La réforme des institutions passe à une voix près, c’est avant tout une victoire de la démocratie qui prouve, si besoin était, qu’une voix suffit pour avoir la majorité.

Cette réforme a fait couler beaucoup d’encre, elle ne satisfait personne mais elle a le mérite d’exister et de marquer un véritable tournant l’année du cinquantenaire de la constitution de la cinquième république. Le contraire aurait aussi bien pu être et une seule voix  manquer à cette réforme pour la renvoyer aux oubliettes. Que n’aurait-on dit alors !

Prenons les choses dans l’ordre, la réforme des institutions, préparée par la commission Balladur a été très difficile à mettre en forme. Tout le monde se souvient des aller et retour entre le parlement et le sénat, avec à chaque fois les modifications qui rendaient certains articles caduques ou inutiles. Il aura fallut bien des efforts pour pondre ce texte, et comme tout texte rencontrant un consensus, il ne satisfait personne. Ni les tenants de la réforme qui en auraient voulu plus, ni les opposants qui en auraient voulu moins.
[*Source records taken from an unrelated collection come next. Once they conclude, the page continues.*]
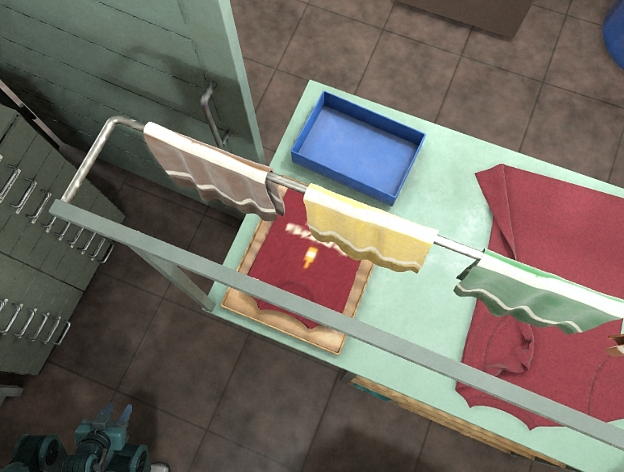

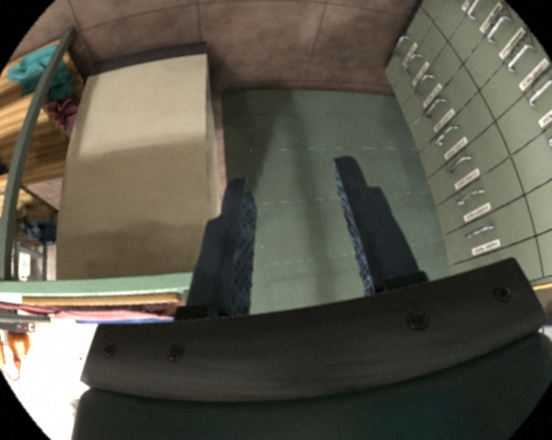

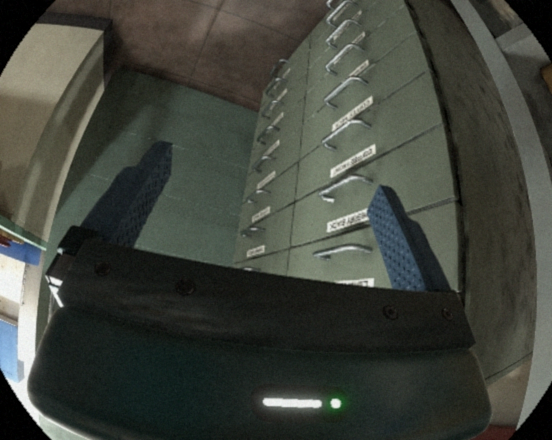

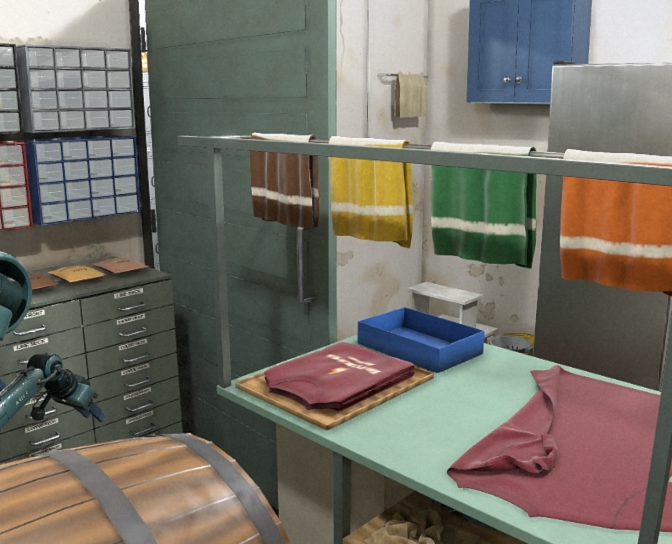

La véritable nouveauté de cette réforme, c’est que tout le monde y trouve son compte en partie. Le pouvoir des citoyens en premier qui se trouve renforcé avec par exemple les référendums d’initiatives populaires rendus possibles. Les pouvoir du parlement lui aussi se trouvent renforcés même si ceux qui le souhaitaient voulaient aller plus loin. Et enfin le pouvoir du président de la république. Par contre Les frilosités des sénateurs  seniors avancés, les freins des gaullistes conservateurs qui ne veulent jamais toucher à rien de ce qui s’était fait il y a cinquante ans, les querelles de basse politique des socialistes, tout cela à contribué à faire de cette réforme une réforme en demi teinte. Mais avant tout il faut saluer l’opiniâtreté de ceux qui l’ont menée à terme, avec en tête le président de la république. Il faut le reconnaître, il s’est investi personnellement dans cette affaire, avec les risques que cela comportait.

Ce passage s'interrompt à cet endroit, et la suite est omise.